How rosy is the Cider category in Scotland’s on-trade?

If cider had an emoji it would be one with a big smile and two plump shiny apple-red cheeks because in Scotland cider is experiencing both volume and value growth, thanks to the success of draught cider, which is in growth by 10.5% and 14.8% respectively.

In fact, the cider category in Scotland is worth £144million MAT (moving annual total), having grown by 1.4% since (CGA February 2019).

Generating almost £2BN of revenue and enjoying 4% value growth annually (CGA December 2018) cider is one of the few categories in the wider UK on trade – along with gin and soft drinks – enjoying growth
in both volume and value sales. Its steady growth over the last five years has been largely driven by draught cider, which has experienced almost 9%
annual value growth and now occupies 68% total value share, whilst packaged cider holds 32% share (CGA December 2018).

WHAT THE TRADE SAYS…

“We just go in Orchard Thieves so it’s too early to say how it’s doing other than to say it did come about after a few customers requested a dryer cider. Rekorderlig in cans sell all year round but that tends to be a younger
demographic whereas the older customer tends to order pints and go for a dryer brand like Magners.”

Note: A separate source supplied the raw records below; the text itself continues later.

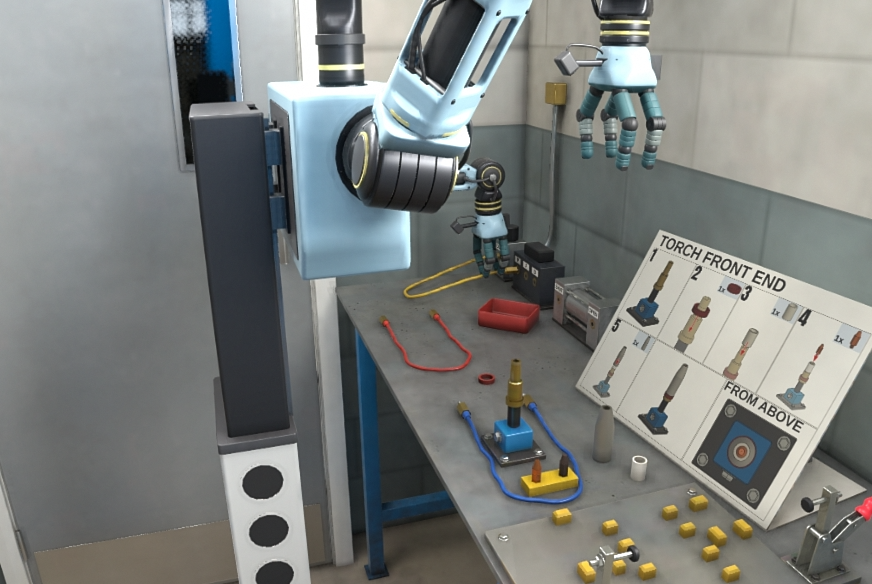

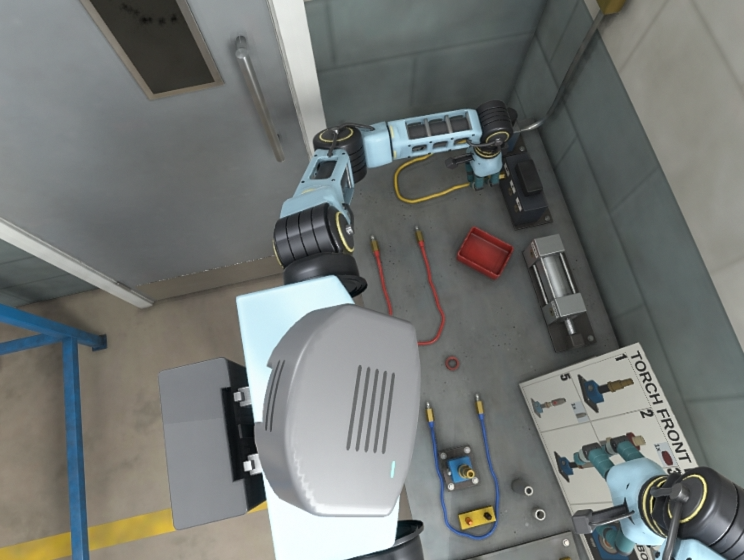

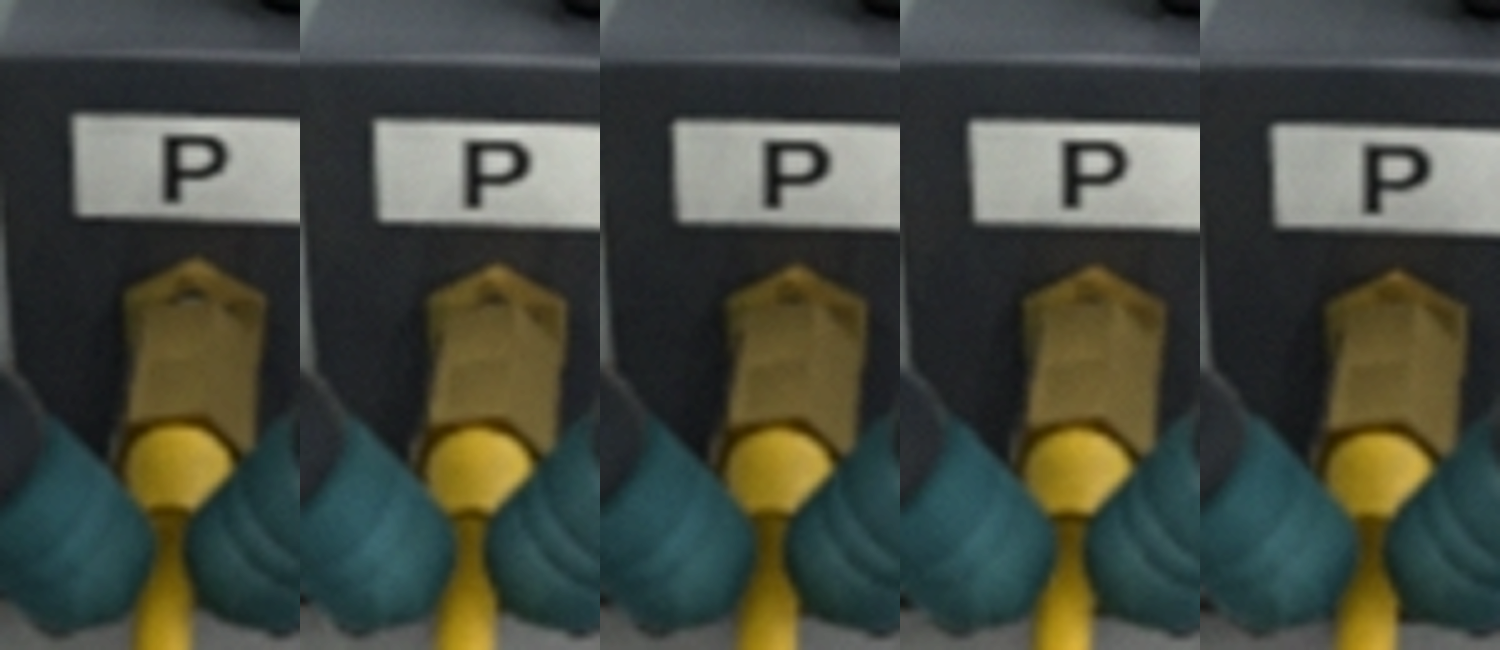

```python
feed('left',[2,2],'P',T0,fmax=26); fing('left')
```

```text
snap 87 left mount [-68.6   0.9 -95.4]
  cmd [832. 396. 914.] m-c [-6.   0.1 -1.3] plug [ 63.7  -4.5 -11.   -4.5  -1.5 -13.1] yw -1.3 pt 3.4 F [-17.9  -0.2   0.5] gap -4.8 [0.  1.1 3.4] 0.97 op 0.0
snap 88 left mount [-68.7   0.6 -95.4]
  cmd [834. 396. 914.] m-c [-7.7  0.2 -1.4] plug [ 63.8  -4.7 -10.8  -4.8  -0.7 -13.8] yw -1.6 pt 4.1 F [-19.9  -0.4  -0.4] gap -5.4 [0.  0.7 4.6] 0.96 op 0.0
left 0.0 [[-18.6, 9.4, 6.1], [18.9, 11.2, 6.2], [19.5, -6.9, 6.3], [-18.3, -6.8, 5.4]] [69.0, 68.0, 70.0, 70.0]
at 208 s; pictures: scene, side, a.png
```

Holly Liddle, Bar 91, Glasgow

“I could talk about cider for hours and I can see a lot more
craft ciders gaining momentum in the next few years – in fact,
I can see it happening already. Cidersmiths is our main keg
but we do a lot of still ciders – Olivers does well as does
Westons and Hallets and Hecks – as do the naturally flavoured
sweeter ones. We tend to have a dry, medium and more perry
one on (pear-flavoured).”

Xander Lawrie, Angels Share, Edinburgh

“Kopparberg non-alcoholic is being asked for more and more
and the Strongbow Dark Fruits range is also very popular. We
all know that more people drink cider in the sunshine, but the
category ticks over all year long thanks to its popularity among
younger drinkers (that’s the 18 to 25 bracket). In fact, there
isn’t a day that goes by when we don’t sell cider. Customers
in their 30s and 40s are more likely to drink it when it’s sunny
and the over-ice pour is still attractive to customers.”

Lee Bruce, The Fort Hotel, Broughty Ferry

“Kopparberg mixed fruits non-alcoholic is doing really well and we have a huge outdoor area and a lot more people are driving and not drinking these days so we have upped our stock of non-alcoholic cider (and wine) by about two cases (for each category) per week. Magners also sells really well – about 2 kegs per week. But the biggest change I think is that people now expect a fruit garnish as part of the serve.”

Danny McKenna, The Birds and The Bees, Stirling

“We stock the classic Magners and Kopparberg ranges and our customers
are pretty happy with that. I do have a rotational keg and try to mix things up, which even the cider stalwarts are responsive to. For example, I’ve just ordered in a dry grape cloudy apple cider.”

John Kennedy, The Millhouse, Stewarton

FUN CIDER FACTS

There are over 350 varieties of cider apples in the UK – almost one for every day of the year. As well as the famous Hen’s Turd apple, you can make cider with apple varieties including Cat’s Head, Sheep’s Nose, Foxwhelp and Yellow Willy.

President John Adams, the third longest lived U.S. president, enjoyed a tankard of hard cider every morning with breakfast.